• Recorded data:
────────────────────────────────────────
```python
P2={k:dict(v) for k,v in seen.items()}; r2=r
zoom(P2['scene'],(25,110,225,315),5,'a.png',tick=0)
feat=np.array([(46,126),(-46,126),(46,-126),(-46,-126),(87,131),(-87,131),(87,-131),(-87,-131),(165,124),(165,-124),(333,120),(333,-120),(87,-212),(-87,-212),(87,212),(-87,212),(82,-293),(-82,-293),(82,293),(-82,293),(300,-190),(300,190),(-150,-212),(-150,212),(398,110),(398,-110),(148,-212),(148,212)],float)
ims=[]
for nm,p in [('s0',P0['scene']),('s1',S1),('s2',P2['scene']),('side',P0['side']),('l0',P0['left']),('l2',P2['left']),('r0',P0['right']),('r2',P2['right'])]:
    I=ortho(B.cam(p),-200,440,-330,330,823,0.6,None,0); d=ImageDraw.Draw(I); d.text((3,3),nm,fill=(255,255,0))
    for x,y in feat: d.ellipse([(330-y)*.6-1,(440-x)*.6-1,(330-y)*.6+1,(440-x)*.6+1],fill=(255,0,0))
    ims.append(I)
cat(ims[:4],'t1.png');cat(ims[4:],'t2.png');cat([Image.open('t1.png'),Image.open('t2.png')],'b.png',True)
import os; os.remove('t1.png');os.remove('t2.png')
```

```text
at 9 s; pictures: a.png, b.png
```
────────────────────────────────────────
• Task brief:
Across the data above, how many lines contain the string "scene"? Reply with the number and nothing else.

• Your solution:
2